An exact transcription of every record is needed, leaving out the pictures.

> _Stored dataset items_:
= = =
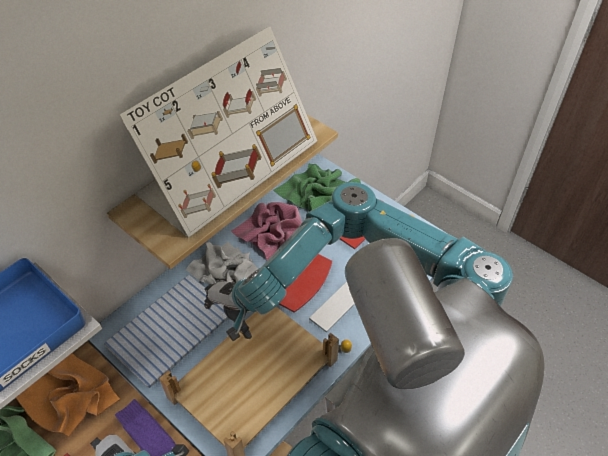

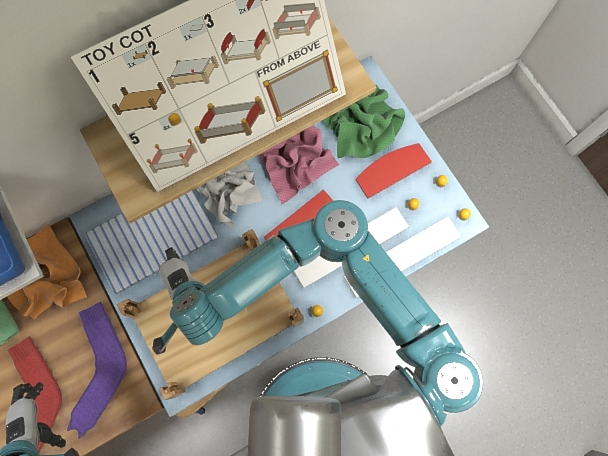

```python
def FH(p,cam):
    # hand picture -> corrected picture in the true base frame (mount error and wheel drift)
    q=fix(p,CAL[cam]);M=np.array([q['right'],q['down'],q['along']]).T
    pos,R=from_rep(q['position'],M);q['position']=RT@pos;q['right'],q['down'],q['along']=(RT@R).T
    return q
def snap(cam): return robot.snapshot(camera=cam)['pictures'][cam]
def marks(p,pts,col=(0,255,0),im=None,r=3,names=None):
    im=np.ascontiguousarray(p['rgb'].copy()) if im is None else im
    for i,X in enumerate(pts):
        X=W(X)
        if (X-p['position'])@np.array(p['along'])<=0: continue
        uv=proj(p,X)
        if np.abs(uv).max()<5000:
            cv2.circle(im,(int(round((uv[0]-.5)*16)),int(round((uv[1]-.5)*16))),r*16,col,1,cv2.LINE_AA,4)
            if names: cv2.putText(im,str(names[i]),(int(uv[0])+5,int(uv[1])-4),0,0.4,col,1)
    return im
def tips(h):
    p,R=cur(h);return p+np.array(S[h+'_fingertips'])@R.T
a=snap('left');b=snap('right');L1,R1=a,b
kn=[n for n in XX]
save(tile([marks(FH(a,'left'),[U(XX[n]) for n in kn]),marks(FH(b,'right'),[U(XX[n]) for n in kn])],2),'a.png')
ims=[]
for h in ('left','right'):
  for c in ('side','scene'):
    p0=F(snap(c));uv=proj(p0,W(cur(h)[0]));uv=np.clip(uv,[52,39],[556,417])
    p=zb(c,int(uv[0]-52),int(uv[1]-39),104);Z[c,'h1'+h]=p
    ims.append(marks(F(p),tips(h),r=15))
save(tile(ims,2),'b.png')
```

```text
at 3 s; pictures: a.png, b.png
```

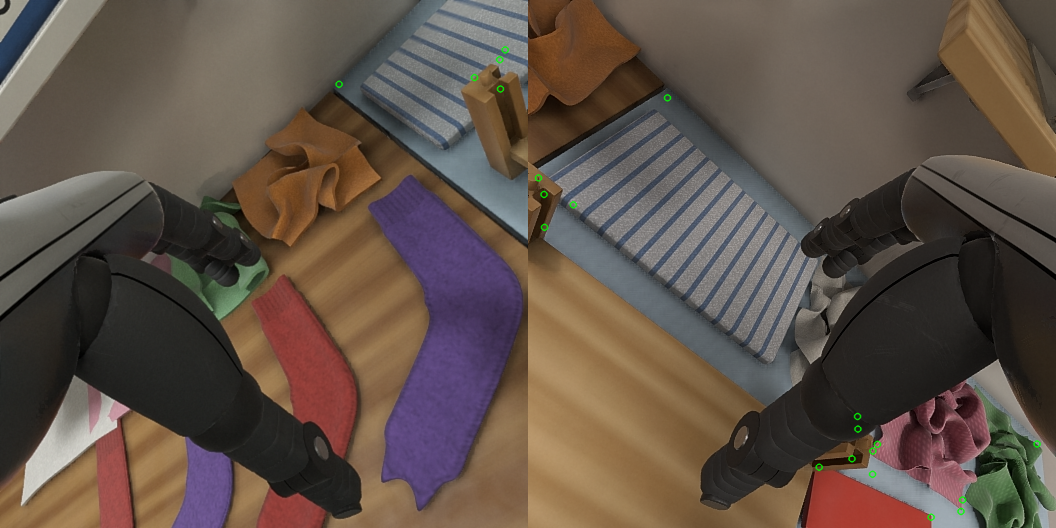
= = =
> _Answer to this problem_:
```python
def FH(p,cam):
    # hand picture -> corrected picture in the true base frame (mount error and wheel drift)
    q=fix(p,CAL[cam]);M=np.array([q['right'],q['down'],q['along']]).T
    pos,R=from_rep(q['position'],M);q['position']=RT@pos;q['right'],q['down'],q['along']=(RT@R).T
    return q
def snap(cam): return robot.snapshot(camera=cam)['pictures'][cam]
def marks(p,pts,col=(0,255,0),im=None,r=3,names=None):
    im=np.ascontiguousarray(p['rgb'].copy()) if im is None else im
    for i,X in enumerate(pts):
        X=W(X)
        if (X-p['position'])@np.array(p['along'])<=0: continue
        uv=proj(p,X)
        if np.abs(uv).max()<5000:
            cv2.circle(im,(int(round((uv[0]-.5)*16)),int(round((uv[1]-.5)*16))),r*16,col,1,cv2.LINE_AA,4)
            if names: cv2.putText(im,str(names[i]),(int(uv[0])+5,int(uv[1])-4),0,0.4,col,1)
    return im
def tips(h):
    p,R=cur(h);return p+np.array(S[h+'_fingertips'])@R.T
a=snap('left');b=snap('right');L1,R1=a,b
kn=[n for n in XX]
save(tile([marks(FH(a,'left'),[U(XX[n]) for n in kn]),marks(FH(b,'right'),[U(XX[n]) for n in kn])],2),'a.png')
ims=[]
for h in ('left','right'):
  for c in ('side','scene'):
    p0=F(snap(c));uv=proj(p0,W(cur(h)[0]));uv=np.clip(uv,[52,39],[556,417])
    p=zb(c,int(uv[0]-52),int(uv[1]-39),104);Z[c,'h1'+h]=p
    ims.append(marks(F(p),tips(h),r=15))
save(tile(ims,2),'b.png')
```

```text
at 3 s; pictures: a.png, b.png
```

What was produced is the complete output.